Vox es algo distinto al franquismo puesto al día, pero no se puede entender Vox descuidando el marco del fascismo español. Hay hilos que ligan a y el franquismo. Uno de ellos nos lleva al político y ensayista franquista Gonzalo Fernández de la Mora. En ambos late una crítica a la democracia liberal articulada por los partidos políticos. Además, los aspectos de la Constitución de 1978 que indujeron a Fernández de la Mora a pronunciarse en su contra durante la Transición son, en gran medida, los mismos que articulan al nacionalpopulismo español del siglo XXI.
La animadversión de Vox hacia los partidos establecidos es evidente en sus documentos programáticos y en las intervenciones públicas de sus dirigentes. El Manifiesto Fundacional (2014) de Vox denuncia a las cúpulas de los partidos políticos, cuyos responsables serían un “grupo reducido, cooptado y oligárquico de dirigentes [que] […] maneja a su arbitrio el Estado”. Su desconfianza hacia los partidos encuentra un reflejo en la elección del nombre para designar la formación. Lo confiesa Santiago Abascal: cuando Vox fue registrado como partido buscaron “un nombre corto, que excluyera la palabra partido. Sí, queríamos olvidarnos de las siglas, de la vieja política”. Se trataría de presentar, y ahora es Rocío Monasterio quien se pronuncia, “propuestas alternativas al pensamiento único, a esta política y este proyecto totalitario que nos quieren imponer la mayoría de los partidos”. Y es que no habría diferencias sustanciales entre los principales partidos, todos ellos abducidos por el “consenso progre”.
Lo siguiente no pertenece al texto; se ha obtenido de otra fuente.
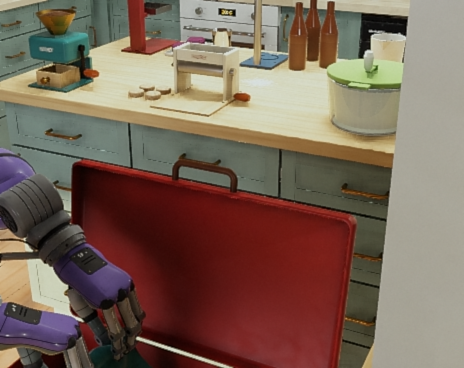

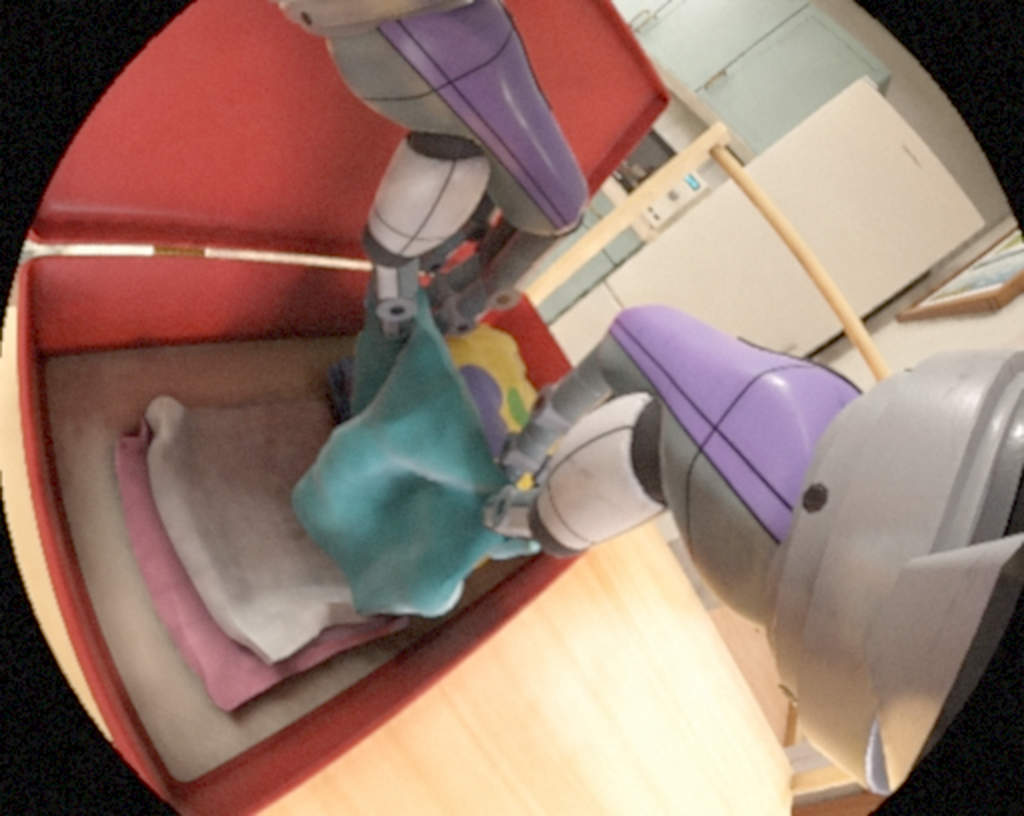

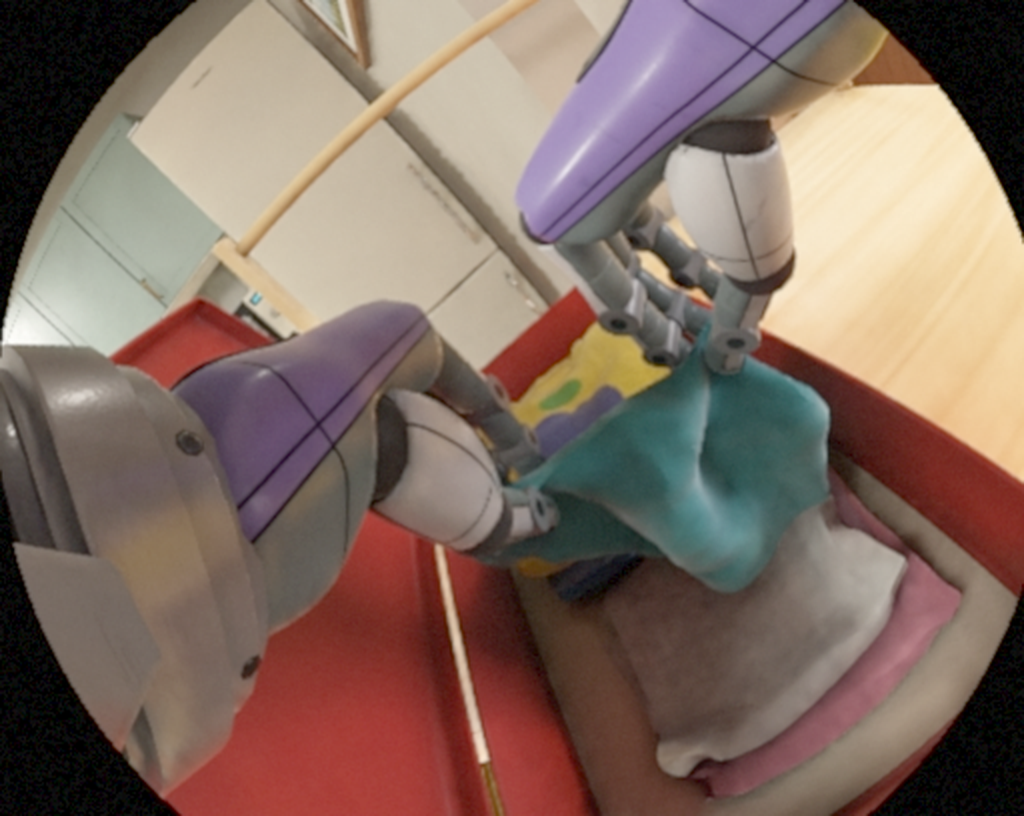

Abascal ha arremetido contra la “partitocracia” en tanto que forma contemporánea de articulación del “establishment político”. Dicho término resulta revelador, por cuanto delata una deuda intelectual con Gonzalo Fernández de la Mora, que introdujo y teorizó el concepto en España. Hablar hoy de “partitocracia” en España supone engarzar con una tradición crítica de la democracia liberal que tiene a Fernández de la Mora como su referente inmediato de la extrema derecha.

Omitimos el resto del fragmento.